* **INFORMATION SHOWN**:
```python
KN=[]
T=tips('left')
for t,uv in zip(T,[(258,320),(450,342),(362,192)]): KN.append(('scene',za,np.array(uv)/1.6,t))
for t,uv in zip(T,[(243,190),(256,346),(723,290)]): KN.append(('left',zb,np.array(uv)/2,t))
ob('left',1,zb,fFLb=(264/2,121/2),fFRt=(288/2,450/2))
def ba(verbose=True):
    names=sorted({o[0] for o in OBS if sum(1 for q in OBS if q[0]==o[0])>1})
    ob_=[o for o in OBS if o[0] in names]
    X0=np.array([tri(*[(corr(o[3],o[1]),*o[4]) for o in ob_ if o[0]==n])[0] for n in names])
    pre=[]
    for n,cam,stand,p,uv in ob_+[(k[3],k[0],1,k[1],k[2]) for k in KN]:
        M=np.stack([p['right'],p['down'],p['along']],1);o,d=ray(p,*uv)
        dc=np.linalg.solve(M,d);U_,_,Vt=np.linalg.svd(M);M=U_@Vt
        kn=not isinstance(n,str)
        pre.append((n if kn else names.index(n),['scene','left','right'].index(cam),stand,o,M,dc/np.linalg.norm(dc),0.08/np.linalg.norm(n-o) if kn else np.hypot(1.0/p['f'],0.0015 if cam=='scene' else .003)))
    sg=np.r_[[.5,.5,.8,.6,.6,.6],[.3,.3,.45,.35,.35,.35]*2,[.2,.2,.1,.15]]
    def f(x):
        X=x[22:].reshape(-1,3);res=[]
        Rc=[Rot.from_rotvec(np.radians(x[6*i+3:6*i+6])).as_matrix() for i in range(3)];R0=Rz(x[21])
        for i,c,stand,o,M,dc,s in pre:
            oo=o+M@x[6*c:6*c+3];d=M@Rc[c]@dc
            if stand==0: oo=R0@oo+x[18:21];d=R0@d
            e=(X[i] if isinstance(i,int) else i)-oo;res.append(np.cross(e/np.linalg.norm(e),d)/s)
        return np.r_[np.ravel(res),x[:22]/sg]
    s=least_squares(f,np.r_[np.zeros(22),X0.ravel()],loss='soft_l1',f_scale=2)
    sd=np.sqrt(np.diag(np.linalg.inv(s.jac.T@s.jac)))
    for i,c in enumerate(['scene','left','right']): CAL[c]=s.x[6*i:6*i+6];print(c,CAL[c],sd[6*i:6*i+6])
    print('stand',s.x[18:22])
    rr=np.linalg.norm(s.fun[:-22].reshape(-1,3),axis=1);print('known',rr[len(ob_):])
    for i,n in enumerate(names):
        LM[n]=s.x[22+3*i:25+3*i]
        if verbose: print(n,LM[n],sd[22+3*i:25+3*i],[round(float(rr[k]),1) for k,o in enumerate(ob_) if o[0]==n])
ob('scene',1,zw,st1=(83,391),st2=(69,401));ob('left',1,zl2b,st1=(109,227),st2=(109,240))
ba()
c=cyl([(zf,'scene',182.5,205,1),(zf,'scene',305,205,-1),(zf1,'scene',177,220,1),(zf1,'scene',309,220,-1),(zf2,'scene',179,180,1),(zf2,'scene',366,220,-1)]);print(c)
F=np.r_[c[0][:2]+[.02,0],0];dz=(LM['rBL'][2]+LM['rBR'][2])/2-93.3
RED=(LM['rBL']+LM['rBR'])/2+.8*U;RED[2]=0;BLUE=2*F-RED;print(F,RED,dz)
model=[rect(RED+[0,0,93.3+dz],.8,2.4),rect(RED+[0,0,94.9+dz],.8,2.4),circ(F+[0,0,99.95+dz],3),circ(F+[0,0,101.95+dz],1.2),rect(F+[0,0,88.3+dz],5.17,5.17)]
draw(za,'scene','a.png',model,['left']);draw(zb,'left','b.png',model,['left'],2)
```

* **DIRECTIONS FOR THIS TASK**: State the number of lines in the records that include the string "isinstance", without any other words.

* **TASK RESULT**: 2